The history behind this prototype is rather interesting, as it may be the first promotional game ever created. In 1978 Warner Communications, who happened to own both Atari and Ralph Lauren, assigned Carol Shaw to design a game that would tie-in with Ralph Lauren's new cologne "Polo". It's unknown exactly how the game would be used in the promotion, but it may have been intended to be given away to customers who spent large amounts of money. Supposedly several prototypes and handwritten instructions were sent to Bloomingdale's in New York, but nothing became of the promotion and Polo went unreleased.
Polo is an interesting game that plays like one-on-one soccer. For those unfamiliar with the sport, Polo is played by a rider on a horse who attempts to whack the ball into the opponents goal using what looks like a long shafted croquet mallet. The gameplay is very simple, each player simply runs into the ball with the lower half of his player (the part with the mallet) which will cause the rider to whack the ball. Your player will only hit the ball in the direction of your opponents goal, so it's almost impossible to accidentally score on yourself with the exception of the freak reflected shot. The playing field is very small and made smaller by the large players so games tend to be very fast and very short.

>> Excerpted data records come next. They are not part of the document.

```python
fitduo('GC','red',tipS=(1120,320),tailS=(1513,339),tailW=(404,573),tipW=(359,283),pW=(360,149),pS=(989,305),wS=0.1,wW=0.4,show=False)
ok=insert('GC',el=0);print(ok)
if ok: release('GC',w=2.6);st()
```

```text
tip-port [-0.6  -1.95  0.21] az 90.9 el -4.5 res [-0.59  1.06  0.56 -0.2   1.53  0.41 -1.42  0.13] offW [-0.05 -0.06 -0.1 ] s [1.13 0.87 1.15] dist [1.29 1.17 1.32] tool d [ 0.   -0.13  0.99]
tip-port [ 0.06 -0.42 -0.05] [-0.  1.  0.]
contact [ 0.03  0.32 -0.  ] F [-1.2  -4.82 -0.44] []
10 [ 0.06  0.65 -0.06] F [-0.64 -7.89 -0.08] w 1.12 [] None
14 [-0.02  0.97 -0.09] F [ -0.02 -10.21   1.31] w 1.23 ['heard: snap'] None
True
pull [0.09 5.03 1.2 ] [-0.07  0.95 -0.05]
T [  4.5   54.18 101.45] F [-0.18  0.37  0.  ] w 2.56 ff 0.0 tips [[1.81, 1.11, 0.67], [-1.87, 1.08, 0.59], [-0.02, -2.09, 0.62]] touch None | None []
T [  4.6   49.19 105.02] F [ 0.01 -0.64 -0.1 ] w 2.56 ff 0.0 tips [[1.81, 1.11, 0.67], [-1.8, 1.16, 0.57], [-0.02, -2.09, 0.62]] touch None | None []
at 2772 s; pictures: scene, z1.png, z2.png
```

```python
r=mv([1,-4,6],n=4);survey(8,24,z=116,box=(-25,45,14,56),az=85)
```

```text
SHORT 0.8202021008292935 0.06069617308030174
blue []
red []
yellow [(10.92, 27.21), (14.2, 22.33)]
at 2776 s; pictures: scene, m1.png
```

The graphics in Polo, while on the simple side, are very interesting. Notice how each player is actually made up of several lines instead of by a solid block. This is because Carol used a trick called "Venetian Blinds" which allowed the 2600 to display up to eight sprites per row (instead of the normal six) by alternating them between two sets of scanlines (four on one set of scanlines, and four on the other). One downside to this technique is that the players tend to blur when they move making it hard to pick out any detail until they stand still. The yellow player is particularity hard to see and almost tends to be invisible when moving against the green background.
Polo features several different options that keep the gameplay interesting. No only can you change the speed of the ball and the size of the goal, but you can affect the physics of the ball as well. Certain games will allow the ball to travel through walls rather than reflect of them making for extremely interesting games especially when combined with other options. Polo also offers a two-on-two mode in which players control two horses that move in tandem, but since the playfield is so small these games tend to be less fun.
Polo is a fun little game and probably would have done well if it had been released commercially. It's unknown why the promotion never took place, but the cost for producing the cartridges as a giveaway may have been too great. This may very well be the first and only attempt to make Polo into a video game. I wonder what Atari would have done if the name had been "Eau de Toilette" instead?